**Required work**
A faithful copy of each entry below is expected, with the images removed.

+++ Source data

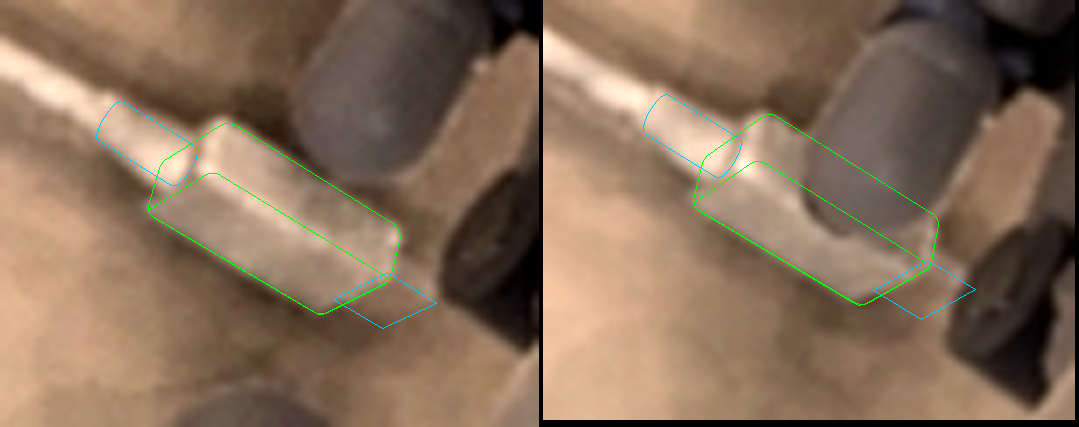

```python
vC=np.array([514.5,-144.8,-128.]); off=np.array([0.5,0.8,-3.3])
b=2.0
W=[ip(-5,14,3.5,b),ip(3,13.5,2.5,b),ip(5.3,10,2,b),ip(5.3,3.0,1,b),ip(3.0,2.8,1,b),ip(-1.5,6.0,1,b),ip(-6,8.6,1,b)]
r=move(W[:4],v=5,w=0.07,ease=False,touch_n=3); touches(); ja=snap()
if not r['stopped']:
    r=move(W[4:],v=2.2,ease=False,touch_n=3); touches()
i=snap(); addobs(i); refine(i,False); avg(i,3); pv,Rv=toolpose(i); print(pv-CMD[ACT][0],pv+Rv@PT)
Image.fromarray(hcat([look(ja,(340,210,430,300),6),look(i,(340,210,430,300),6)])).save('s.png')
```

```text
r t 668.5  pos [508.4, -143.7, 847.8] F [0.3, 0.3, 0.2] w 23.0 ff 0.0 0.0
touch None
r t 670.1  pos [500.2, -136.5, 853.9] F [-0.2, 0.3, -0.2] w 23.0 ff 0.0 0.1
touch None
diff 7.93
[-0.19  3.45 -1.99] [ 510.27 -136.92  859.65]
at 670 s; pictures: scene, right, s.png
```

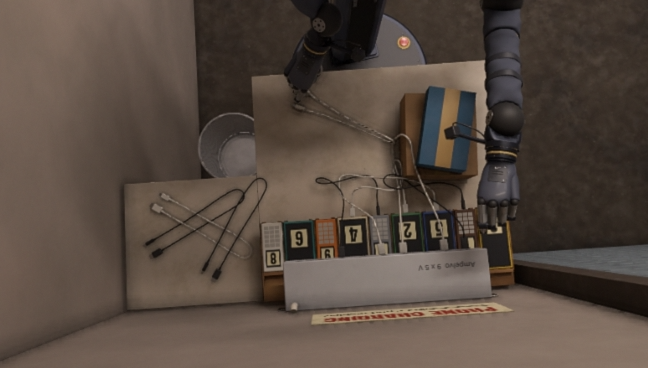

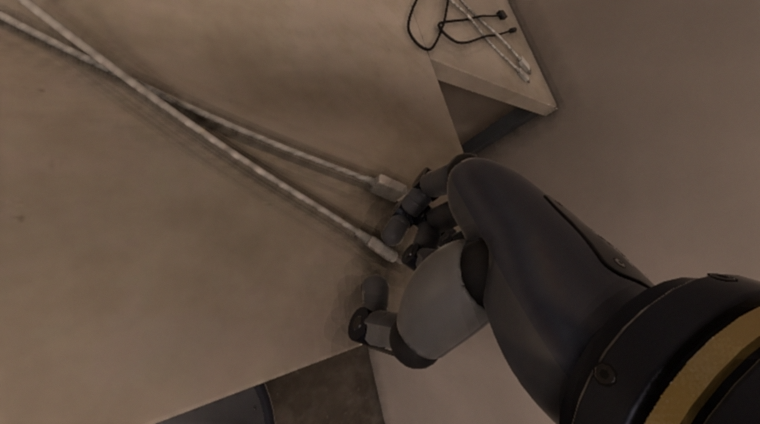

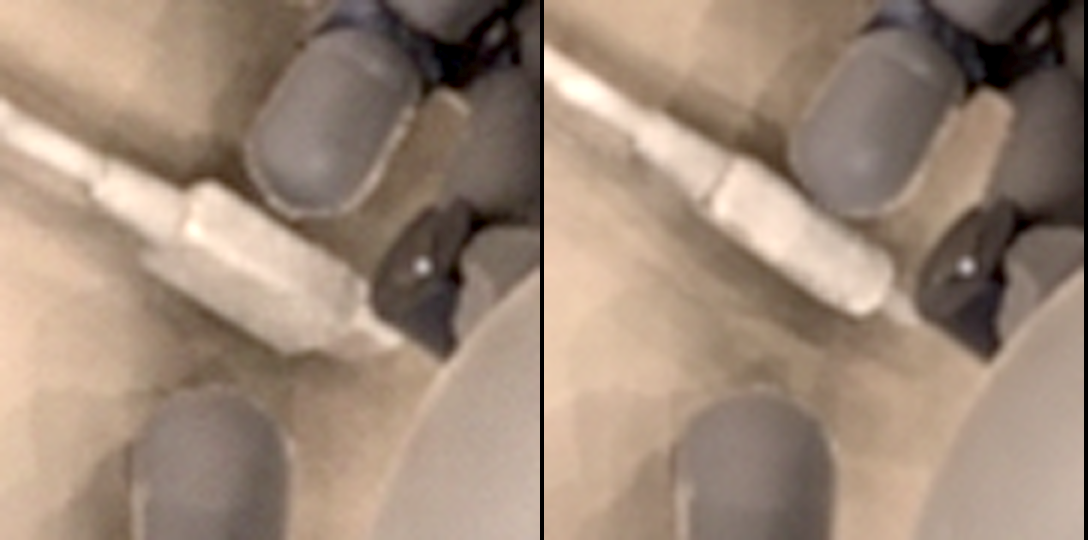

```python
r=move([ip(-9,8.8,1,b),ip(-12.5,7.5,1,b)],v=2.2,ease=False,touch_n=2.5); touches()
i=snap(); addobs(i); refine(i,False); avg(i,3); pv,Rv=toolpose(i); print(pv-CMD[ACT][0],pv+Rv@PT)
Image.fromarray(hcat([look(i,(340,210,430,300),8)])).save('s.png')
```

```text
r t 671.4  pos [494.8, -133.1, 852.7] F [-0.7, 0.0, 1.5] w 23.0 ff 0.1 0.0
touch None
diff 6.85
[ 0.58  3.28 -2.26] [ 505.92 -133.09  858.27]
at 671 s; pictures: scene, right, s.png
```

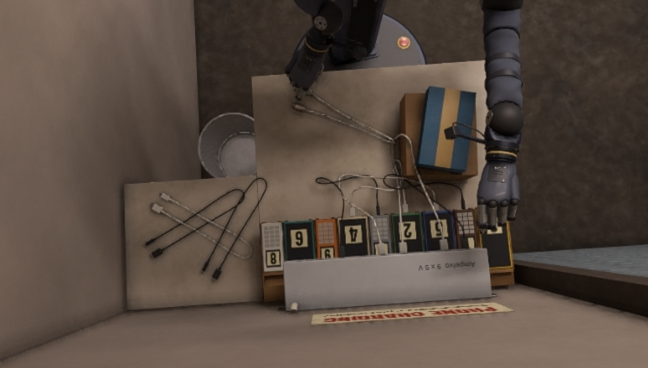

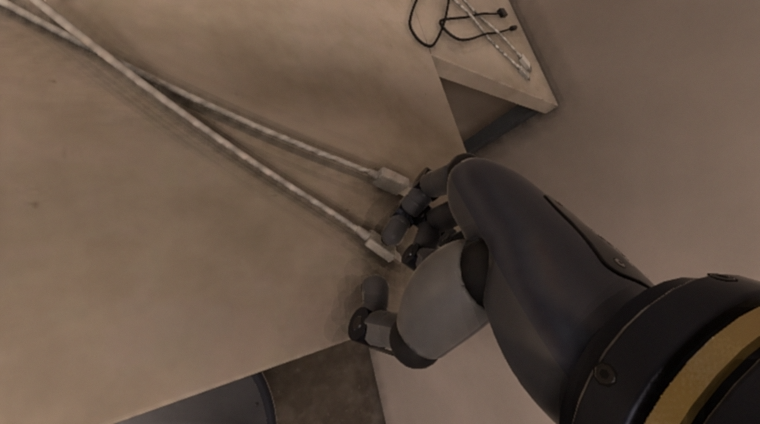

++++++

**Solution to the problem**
```python
vC=np.array([514.5,-144.8,-128.]); off=np.array([0.5,0.8,-3.3])
b=2.0
W=[ip(-5,14,3.5,b),ip(3,13.5,2.5,b),ip(5.3,10,2,b),ip(5.3,3.0,1,b),ip(3.0,2.8,1,b),ip(-1.5,6.0,1,b),ip(-6,8.6,1,b)]
r=move(W[:4],v=5,w=0.07,ease=False,touch_n=3); touches(); ja=snap()
if not r['stopped']:
    r=move(W[4:],v=2.2,ease=False,touch_n=3); touches()
i=snap(); addobs(i); refine(i,False); avg(i,3); pv,Rv=toolpose(i); print(pv-CMD[ACT][0],pv+Rv@PT)
Image.fromarray(hcat([look(ja,(340,210,430,300),6),look(i,(340,210,430,300),6)])).save('s.png')
```

```text
r t 668.5  pos [508.4, -143.7, 847.8] F [0.3, 0.3, 0.2] w 23.0 ff 0.0 0.0
touch None
r t 670.1  pos [500.2, -136.5, 853.9] F [-0.2, 0.3, -0.2] w 23.0 ff 0.0 0.1
touch None
diff 7.93
[-0.19  3.45 -1.99] [ 510.27 -136.92  859.65]
at 670 s; pictures: scene, right, s.png
```




```python
r=move([ip(-9,8.8,1,b),ip(-12.5,7.5,1,b)],v=2.2,ease=False,touch_n=2.5); touches()
i=snap(); addobs(i); refine(i,False); avg(i,3); pv,Rv=toolpose(i); print(pv-CMD[ACT][0],pv+Rv@PT)
Image.fromarray(hcat([look(i,(340,210,430,300),8)])).save('s.png')
```

```text
r t 671.4  pos [494.8, -133.1, 852.7] F [-0.7, 0.0, 1.5] w 23.0 ff 0.1 0.0
touch None
diff 6.85
[ 0.58  3.28 -2.26] [ 505.92 -133.09  858.27]
at 671 s; pictures: scene, right, s.png
```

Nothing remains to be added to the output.